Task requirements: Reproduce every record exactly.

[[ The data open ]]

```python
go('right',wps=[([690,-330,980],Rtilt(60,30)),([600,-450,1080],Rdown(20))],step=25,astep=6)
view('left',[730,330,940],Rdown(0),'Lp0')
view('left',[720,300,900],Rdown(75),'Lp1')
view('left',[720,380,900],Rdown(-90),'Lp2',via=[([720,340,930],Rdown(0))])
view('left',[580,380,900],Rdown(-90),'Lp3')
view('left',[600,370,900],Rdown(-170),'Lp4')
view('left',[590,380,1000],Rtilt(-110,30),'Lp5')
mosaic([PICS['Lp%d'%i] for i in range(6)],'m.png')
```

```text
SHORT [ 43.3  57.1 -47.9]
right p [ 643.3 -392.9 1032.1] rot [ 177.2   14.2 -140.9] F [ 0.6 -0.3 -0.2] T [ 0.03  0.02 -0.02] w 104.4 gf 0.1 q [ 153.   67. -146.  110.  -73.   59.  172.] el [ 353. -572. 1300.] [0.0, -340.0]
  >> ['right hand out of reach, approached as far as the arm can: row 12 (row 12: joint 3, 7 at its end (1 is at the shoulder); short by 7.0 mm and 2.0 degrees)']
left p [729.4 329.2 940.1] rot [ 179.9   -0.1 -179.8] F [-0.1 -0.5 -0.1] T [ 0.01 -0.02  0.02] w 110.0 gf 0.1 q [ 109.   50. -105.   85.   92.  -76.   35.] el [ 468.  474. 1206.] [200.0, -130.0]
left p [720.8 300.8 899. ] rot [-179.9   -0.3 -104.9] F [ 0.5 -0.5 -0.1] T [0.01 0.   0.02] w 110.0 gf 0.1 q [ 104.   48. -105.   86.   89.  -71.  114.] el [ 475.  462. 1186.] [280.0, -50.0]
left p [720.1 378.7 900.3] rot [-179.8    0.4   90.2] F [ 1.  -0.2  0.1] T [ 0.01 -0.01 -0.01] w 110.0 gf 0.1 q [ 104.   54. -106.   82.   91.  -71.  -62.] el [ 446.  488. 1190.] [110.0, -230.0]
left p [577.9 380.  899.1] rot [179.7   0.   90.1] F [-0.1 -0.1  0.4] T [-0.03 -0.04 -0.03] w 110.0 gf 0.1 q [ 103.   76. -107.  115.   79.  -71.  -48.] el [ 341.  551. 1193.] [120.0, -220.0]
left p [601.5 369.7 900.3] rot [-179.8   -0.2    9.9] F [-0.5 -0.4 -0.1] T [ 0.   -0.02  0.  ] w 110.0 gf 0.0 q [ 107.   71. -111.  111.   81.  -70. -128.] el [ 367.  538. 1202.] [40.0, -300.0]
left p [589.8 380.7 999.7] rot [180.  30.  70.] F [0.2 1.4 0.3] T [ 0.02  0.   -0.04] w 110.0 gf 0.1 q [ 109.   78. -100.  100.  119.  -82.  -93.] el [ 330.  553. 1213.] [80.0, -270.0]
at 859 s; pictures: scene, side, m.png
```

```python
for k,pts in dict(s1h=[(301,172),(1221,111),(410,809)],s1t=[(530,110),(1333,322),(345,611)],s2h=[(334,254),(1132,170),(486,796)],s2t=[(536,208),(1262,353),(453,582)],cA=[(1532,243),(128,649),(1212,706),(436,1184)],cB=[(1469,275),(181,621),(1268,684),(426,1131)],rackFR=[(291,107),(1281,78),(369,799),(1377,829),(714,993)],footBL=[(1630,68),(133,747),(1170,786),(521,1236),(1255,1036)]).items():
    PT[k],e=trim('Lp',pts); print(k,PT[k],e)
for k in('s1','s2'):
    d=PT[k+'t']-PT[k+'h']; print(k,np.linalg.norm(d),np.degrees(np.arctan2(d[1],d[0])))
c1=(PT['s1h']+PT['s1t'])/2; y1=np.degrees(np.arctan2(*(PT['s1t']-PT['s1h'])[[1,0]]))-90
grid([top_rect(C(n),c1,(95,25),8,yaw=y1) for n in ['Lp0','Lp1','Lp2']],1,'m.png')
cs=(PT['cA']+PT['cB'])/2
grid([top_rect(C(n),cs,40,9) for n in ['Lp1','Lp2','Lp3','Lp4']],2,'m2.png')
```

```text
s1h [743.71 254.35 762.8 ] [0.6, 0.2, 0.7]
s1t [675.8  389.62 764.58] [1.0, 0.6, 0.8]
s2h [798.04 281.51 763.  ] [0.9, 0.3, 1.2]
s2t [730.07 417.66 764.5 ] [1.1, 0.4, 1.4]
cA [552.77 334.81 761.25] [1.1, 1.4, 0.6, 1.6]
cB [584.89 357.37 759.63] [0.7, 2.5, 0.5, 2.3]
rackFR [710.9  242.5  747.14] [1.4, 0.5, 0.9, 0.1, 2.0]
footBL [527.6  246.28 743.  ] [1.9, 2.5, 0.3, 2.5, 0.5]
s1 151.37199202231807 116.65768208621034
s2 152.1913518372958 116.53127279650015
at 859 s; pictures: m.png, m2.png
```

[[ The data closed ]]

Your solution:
```python
go('right',wps=[([690,-330,980],Rtilt(60,30)),([600,-450,1080],Rdown(20))],step=25,astep=6)
view('left',[730,330,940],Rdown(0),'Lp0')
view('left',[720,300,900],Rdown(75),'Lp1')
view('left',[720,380,900],Rdown(-90),'Lp2',via=[([720,340,930],Rdown(0))])
view('left',[580,380,900],Rdown(-90),'Lp3')
view('left',[600,370,900],Rdown(-170),'Lp4')
view('left',[590,380,1000],Rtilt(-110,30),'Lp5')
mosaic([PICS['Lp%d'%i] for i in range(6)],'m.png')
```

```text
SHORT [ 43.3  57.1 -47.9]
right p [ 643.3 -392.9 1032.1] rot [ 177.2   14.2 -140.9] F [ 0.6 -0.3 -0.2] T [ 0.03  0.02 -0.02] w 104.4 gf 0.1 q [ 153.   67. -146.  110.  -73.   59.  172.] el [ 353. -572. 1300.] [0.0, -340.0]
  >> ['right hand out of reach, approached as far as the arm can: row 12 (row 12: joint 3, 7 at its end (1 is at the shoulder); short by 7.0 mm and 2.0 degrees)']
left p [729.4 329.2 940.1] rot [ 179.9   -0.1 -179.8] F [-0.1 -0.5 -0.1] T [ 0.01 -0.02  0.02] w 110.0 gf 0.1 q [ 109.   50. -105.   85.   92.  -76.   35.] el [ 468.  474. 1206.] [200.0, -130.0]
left p [720.8 300.8 899. ] rot [-179.9   -0.3 -104.9] F [ 0.5 -0.5 -0.1] T [0.01 0.   0.02] w 110.0 gf 0.1 q [ 104.   48. -105.   86.   89.  -71.  114.] el [ 475.  462. 1186.] [280.0, -50.0]
left p [720.1 378.7 900.3] rot [-179.8    0.4   90.2] F [ 1.  -0.2  0.1] T [ 0.01 -0.01 -0.01] w 110.0 gf 0.1 q [ 104.   54. -106.   82.   91.  -71.  -62.] el [ 446.  488. 1190.] [110.0, -230.0]
left p [577.9 380.  899.1] rot [179.7   0.   90.1] F [-0.1 -0.1  0.4] T [-0.03 -0.04 -0.03] w 110.0 gf 0.1 q [ 103.   76. -107.  115.   79.  -71.  -48.] el [ 341.  551. 1193.] [120.0, -220.0]
left p [601.5 369.7 900.3] rot [-179.8   -0.2    9.9] F [-0.5 -0.4 -0.1] T [ 0.   -0.02  0.  ] w 110.0 gf 0.0 q [ 107.   71. -111.  111.   81.  -70. -128.] el [ 367.  538. 1202.] [40.0, -300.0]
left p [589.8 380.7 999.7] rot [180.  30.  70.] F [0.2 1.4 0.3] T [ 0.02  0.   -0.04] w 110.0 gf 0.1 q [ 109.   78. -100.  100.  119.  -82.  -93.] el [ 330.  553. 1213.] [80.0, -270.0]
at 859 s; pictures: scene, side, m.png
```

```python
for k,pts in dict(s1h=[(301,172),(1221,111),(410,809)],s1t=[(530,110),(1333,322),(345,611)],s2h=[(334,254),(1132,170),(486,796)],s2t=[(536,208),(1262,353),(453,582)],cA=[(1532,243),(128,649),(1212,706),(436,1184)],cB=[(1469,275),(181,621),(1268,684),(426,1131)],rackFR=[(291,107),(1281,78),(369,799),(1377,829),(714,993)],footBL=[(1630,68),(133,747),(1170,786),(521,1236),(1255,1036)]).items():
    PT[k],e=trim('Lp',pts); print(k,PT[k],e)
for k in('s1','s2'):
    d=PT[k+'t']-PT[k+'h']; print(k,np.linalg.norm(d),np.degrees(np.arctan2(d[1],d[0])))
c1=(PT['s1h']+PT['s1t'])/2; y1=np.degrees(np.arctan2(*(PT['s1t']-PT['s1h'])[[1,0]]))-90
grid([top_rect(C(n),c1,(95,25),8,yaw=y1) for n in ['Lp0','Lp1','Lp2']],1,'m.png')
cs=(PT['cA']+PT['cB'])/2
grid([top_rect(C(n),cs,40,9) for n in ['Lp1','Lp2','Lp3','Lp4']],2,'m2.png')
```

```text
s1h [743.71 254.35 762.8 ] [0.6, 0.2, 0.7]
s1t [675.8  389.62 764.58] [1.0, 0.6, 0.8]
s2h [798.04 281.51 763.  ] [0.9, 0.3, 1.2]
s2t [730.07 417.66 764.5 ] [1.1, 0.4, 1.4]
cA [552.77 334.81 761.25] [1.1, 1.4, 0.6, 1.6]
cB [584.89 357.37 759.63] [0.7, 2.5, 0.5, 2.3]
rackFR [710.9  242.5  747.14] [1.4, 0.5, 0.9, 0.1, 2.0]
footBL [527.6  246.28 743.  ] [1.9, 2.5, 0.3, 2.5, 0.5]
s1 151.37199202231807 116.65768208621034
s2 152.1913518372958 116.53127279650015
at 859 s; pictures: m.png, m2.png
```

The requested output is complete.